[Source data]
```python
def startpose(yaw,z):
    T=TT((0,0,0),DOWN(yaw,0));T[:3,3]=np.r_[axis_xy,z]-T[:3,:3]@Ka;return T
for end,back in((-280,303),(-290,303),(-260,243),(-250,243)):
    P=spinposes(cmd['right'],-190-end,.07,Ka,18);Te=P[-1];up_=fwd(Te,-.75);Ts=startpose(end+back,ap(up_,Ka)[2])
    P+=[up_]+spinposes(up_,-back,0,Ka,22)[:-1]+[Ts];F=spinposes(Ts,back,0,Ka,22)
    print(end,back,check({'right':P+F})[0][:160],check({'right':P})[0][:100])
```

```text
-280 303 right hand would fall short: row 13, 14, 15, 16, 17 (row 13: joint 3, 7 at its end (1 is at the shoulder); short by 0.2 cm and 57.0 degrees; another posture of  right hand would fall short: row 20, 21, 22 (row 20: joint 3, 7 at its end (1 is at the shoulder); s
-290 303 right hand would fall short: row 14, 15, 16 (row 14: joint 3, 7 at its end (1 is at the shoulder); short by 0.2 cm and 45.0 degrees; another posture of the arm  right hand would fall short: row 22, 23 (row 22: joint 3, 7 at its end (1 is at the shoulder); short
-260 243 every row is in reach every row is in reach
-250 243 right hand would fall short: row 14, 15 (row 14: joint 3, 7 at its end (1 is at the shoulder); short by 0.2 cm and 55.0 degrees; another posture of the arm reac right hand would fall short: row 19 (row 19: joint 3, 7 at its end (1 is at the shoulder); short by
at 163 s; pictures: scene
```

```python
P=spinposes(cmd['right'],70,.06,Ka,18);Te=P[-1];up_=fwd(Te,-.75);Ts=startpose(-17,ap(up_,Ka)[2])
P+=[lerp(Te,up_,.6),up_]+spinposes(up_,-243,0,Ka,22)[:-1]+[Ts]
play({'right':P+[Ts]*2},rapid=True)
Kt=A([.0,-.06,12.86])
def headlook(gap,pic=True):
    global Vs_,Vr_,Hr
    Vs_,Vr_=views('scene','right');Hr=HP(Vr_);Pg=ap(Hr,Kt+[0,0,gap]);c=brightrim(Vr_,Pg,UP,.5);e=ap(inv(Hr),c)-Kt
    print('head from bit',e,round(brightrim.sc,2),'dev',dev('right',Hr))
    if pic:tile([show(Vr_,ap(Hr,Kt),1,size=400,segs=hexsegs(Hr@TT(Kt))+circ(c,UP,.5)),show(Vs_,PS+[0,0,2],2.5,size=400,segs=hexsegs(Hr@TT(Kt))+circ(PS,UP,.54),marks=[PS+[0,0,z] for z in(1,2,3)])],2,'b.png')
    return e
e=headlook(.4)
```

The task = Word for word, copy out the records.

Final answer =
```python
def startpose(yaw,z):
    T=TT((0,0,0),DOWN(yaw,0));T[:3,3]=np.r_[axis_xy,z]-T[:3,:3]@Ka;return T
for end,back in((-280,303),(-290,303),(-260,243),(-250,243)):
    P=spinposes(cmd['right'],-190-end,.07,Ka,18);Te=P[-1];up_=fwd(Te,-.75);Ts=startpose(end+back,ap(up_,Ka)[2])
    P+=[up_]+spinposes(up_,-back,0,Ka,22)[:-1]+[Ts];F=spinposes(Ts,back,0,Ka,22)
    print(end,back,check({'right':P+F})[0][:160],check({'right':P})[0][:100])
```

```text
-280 303 right hand would fall short: row 13, 14, 15, 16, 17 (row 13: joint 3, 7 at its end (1 is at the shoulder); short by 0.2 cm and 57.0 degrees; another posture of  right hand would fall short: row 20, 21, 22 (row 20: joint 3, 7 at its end (1 is at the shoulder); s
-290 303 right hand would fall short: row 14, 15, 16 (row 14: joint 3, 7 at its end (1 is at the shoulder); short by 0.2 cm and 45.0 degrees; another posture of the arm  right hand would fall short: row 22, 23 (row 22: joint 3, 7 at its end (1 is at the shoulder); short
-260 243 every row is in reach every row is in reach
-250 243 right hand would fall short: row 14, 15 (row 14: joint 3, 7 at its end (1 is at the shoulder); short by 0.2 cm and 55.0 degrees; another posture of the arm reac right hand would fall short: row 19 (row 19: joint 3, 7 at its end (1 is at the shoulder); short by
at 163 s; pictures: scene
```

```python
P=spinposes(cmd['right'],70,.06,Ka,18);Te=P[-1];up_=fwd(Te,-.75);Ts=startpose(-17,ap(up_,Ka)[2])
P+=[lerp(Te,up_,.6),up_]+spinposes(up_,-243,0,Ka,22)[:-1]+[Ts]
play({'right':P+[Ts]*2},rapid=True)
Kt=A([.0,-.06,12.86])
def headlook(gap,pic=True):
    global Vs_,Vr_,Hr
    Vs_,Vr_=views('scene','right');Hr=HP(Vr_);Pg=ap(Hr,Kt+[0,0,gap]);c=brightrim(Vr_,Pg,UP,.5);e=ap(inv(Hr),c)-Kt
    print('head from bit',e,round(brightrim.sc,2),'dev',dev('right',Hr))
    if pic:tile([show(Vr_,ap(Hr,Kt),1,size=400,segs=hexsegs(Hr@TT(Kt))+circ(c,UP,.5)),show(Vs_,PS+[0,0,2],2.5,size=400,segs=hexsegs(Hr@TT(Kt))+circ(PS,UP,.54),marks=[PS+[0,0,z] for z in(1,2,3)])],2,'b.png')
    return e
e=headlook(.4)
```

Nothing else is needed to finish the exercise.